A survey of 818 data intelligence, analytics, and infrastructure decision makers conducted by the Futurum Group finds there has been a shift in the objectives teams are prioritizing that focuses more on driving new business opportunities, meeting financial goals and completing projects.
At the same time, there appears to have been a decline in building artificial intelligence (AI) capabilities and efforts to ensure data is trusted. Building AI capabilities (24%) and increasing trust in data (18%) are still the top objectives, but each declined 6% and 7%, respectively, in the past six months.
In comparison, there has been a 5% increase in the number of survey respondents (17%) who cited driving new business opportunities as their most important business objective, followed by meeting financial goals (15%) and completing projects (13%).
The survey suggests the pendulum is now swinging from aspirational architecture to pragmatic delivery, says Brad Simmins, vice president and practice lead for data intelligence, analytics, and infrastructure at the Futurum Group. For example, trust is no longer being funded as its own independent project. Instead, governance is being forced to embed directly into active delivery pipelines, he added.
Overall, business unit leaders, rather than centralized IT, are steering the ship now, noted Simmins. They care about velocity, uptime, and monetizing data assets right now as data teams morph into profit centers, he noted. “Their metric for success is ‘what did we ship this quarter?’ instead of, ‘gosh, look how elegant our data model is,’” says Simmins.
In general, AI is still at the center of most new business and technology initiatives, but it’s also clear that organizations are finding it challenging to incorporate AI into existing workflows. Much of that challenge stems from a lack of data governance frameworks needed to incorporate probabilistic AI technologies into what are often deterministic business workflows that require tasks to be completed the same way each time. Many of those workflows may also need to be re-engineered altogether because they were initially designed for humans rather than AI agents.

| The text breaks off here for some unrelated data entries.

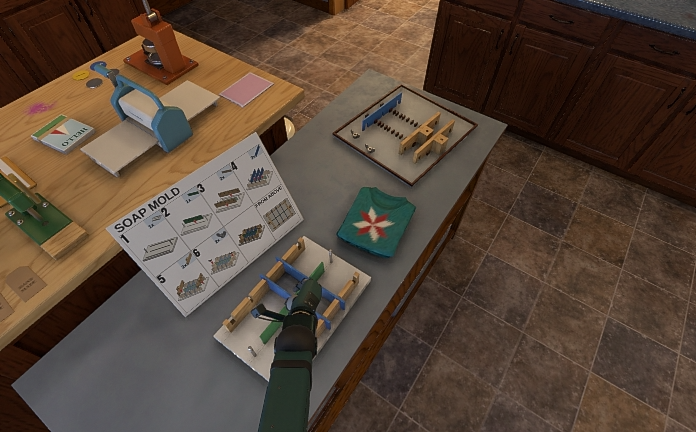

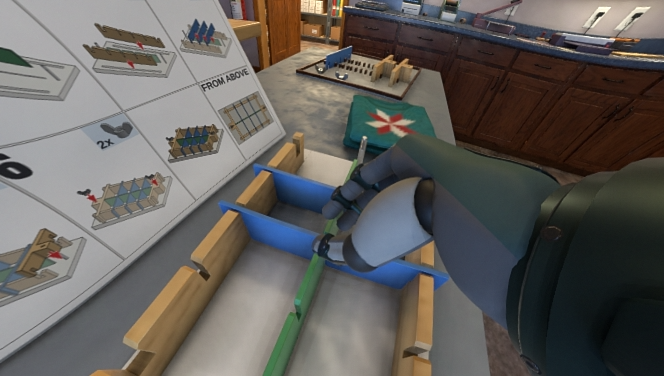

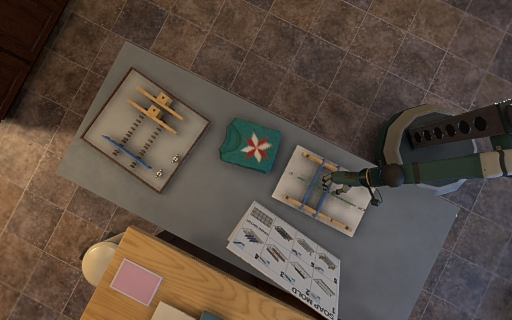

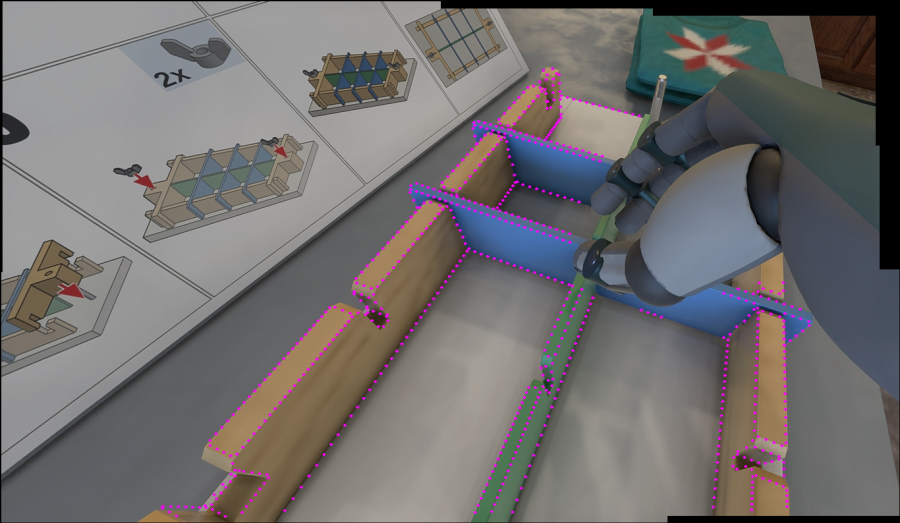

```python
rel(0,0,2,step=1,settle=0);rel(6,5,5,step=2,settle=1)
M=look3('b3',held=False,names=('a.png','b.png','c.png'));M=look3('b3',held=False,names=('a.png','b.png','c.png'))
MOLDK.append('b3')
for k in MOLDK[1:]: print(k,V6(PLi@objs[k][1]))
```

Finally, organizations are increasingly experimenting with agentic AI workflows that will be used to realize new business opportunities, while at the same time trying to ensure they remain competitive as AI increasingly becomes a new set of table stakes required to remain relevant.
Regardless of motivation, pressure to realize a return on AI investment is running high as the cost of implementing AI at scale becomes more apparent. While there may not be as much anxiety about the fear of missing out should rivals incorporate AI into workflows faster, there is increased focus on identifying a smaller number of AI initiatives that will deliver business value sooner rather than later. As a result, there is now more focus on both improving the quality of the data needed to drive those initiatives and the controls needed to ensure that AI agents don’t exceed the scope of the mission assigned. After all, it may only take one AI agent to create an incident that negates any of the business value that might otherwise have been derived.
At this juncture, it’s not so much a question of whether to use AI, but rather which initiatives enable an organization to simply remain competitive versus the ones that provide a true competitive advantage that can be quickly realized.